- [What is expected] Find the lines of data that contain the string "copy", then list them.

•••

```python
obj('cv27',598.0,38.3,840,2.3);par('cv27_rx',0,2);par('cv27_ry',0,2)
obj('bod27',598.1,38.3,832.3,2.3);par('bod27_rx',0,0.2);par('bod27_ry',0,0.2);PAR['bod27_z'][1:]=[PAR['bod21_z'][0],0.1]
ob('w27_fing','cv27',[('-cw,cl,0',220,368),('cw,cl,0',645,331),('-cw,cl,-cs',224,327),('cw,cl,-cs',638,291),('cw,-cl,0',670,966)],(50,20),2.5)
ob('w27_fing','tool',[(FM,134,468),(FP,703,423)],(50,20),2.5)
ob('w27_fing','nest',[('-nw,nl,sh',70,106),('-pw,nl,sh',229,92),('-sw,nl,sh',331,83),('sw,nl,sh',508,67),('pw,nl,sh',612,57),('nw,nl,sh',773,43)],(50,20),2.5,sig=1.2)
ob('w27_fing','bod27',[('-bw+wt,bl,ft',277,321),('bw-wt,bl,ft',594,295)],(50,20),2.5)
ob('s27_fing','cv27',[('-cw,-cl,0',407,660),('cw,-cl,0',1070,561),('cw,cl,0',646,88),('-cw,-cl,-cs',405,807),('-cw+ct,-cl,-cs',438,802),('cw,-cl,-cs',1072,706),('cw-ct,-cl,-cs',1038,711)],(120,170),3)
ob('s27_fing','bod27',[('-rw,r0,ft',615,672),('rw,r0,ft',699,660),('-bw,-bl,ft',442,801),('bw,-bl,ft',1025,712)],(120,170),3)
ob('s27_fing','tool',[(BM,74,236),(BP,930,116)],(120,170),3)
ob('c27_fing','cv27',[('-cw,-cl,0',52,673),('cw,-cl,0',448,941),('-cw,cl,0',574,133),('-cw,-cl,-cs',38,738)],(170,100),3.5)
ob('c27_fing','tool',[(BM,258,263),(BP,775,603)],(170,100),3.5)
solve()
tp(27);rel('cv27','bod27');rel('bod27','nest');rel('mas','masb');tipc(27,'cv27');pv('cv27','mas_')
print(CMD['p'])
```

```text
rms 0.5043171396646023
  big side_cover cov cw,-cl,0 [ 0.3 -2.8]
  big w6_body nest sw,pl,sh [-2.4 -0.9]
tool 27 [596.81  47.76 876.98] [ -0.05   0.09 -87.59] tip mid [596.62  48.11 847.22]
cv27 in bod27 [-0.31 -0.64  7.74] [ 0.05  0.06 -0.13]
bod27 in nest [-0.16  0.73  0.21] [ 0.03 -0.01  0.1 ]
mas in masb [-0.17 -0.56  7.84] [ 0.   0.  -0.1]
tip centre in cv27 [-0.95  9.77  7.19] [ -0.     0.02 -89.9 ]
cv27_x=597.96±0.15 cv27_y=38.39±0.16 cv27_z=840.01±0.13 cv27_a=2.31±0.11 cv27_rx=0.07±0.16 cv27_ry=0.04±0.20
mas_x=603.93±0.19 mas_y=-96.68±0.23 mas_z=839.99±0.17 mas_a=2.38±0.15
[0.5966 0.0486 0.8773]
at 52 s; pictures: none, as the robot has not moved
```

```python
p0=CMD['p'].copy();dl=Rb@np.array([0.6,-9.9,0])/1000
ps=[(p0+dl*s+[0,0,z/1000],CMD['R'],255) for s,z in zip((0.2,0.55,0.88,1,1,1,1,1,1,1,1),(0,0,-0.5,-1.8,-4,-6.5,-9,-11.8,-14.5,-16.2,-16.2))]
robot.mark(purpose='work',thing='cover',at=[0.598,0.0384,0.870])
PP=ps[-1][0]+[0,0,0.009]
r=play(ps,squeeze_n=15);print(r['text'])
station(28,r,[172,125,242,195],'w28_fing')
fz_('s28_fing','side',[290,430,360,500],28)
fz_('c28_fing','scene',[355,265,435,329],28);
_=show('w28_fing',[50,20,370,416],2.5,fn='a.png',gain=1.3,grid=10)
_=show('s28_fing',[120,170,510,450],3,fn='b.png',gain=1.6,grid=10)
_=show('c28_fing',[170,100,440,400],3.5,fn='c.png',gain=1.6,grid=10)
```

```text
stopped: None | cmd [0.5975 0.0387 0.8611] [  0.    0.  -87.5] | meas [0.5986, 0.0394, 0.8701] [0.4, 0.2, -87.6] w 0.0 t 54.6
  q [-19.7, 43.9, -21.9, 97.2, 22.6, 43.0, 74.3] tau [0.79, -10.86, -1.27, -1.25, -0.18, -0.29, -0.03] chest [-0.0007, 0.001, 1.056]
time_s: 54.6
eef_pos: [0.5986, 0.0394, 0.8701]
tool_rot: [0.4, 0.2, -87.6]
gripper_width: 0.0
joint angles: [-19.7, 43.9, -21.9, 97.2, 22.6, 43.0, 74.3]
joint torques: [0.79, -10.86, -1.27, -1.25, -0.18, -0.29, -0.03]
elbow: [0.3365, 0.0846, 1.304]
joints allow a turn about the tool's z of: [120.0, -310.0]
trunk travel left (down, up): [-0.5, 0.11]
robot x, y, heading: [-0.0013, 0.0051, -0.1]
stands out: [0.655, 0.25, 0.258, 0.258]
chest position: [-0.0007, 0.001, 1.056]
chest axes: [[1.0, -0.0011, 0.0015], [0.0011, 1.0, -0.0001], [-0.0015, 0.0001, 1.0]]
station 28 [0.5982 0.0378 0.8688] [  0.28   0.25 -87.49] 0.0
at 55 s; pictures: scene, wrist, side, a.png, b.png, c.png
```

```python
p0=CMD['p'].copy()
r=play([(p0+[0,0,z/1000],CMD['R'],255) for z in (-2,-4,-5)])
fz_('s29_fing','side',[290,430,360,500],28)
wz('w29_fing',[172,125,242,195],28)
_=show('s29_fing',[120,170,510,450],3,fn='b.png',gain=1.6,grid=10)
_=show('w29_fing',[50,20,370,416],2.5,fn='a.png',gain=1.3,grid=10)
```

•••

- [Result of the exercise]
p0=CMD['p'].copy();dl=Rb@np.array([0.6,-9.9,0])/1000
p0=CMD['p'].copy()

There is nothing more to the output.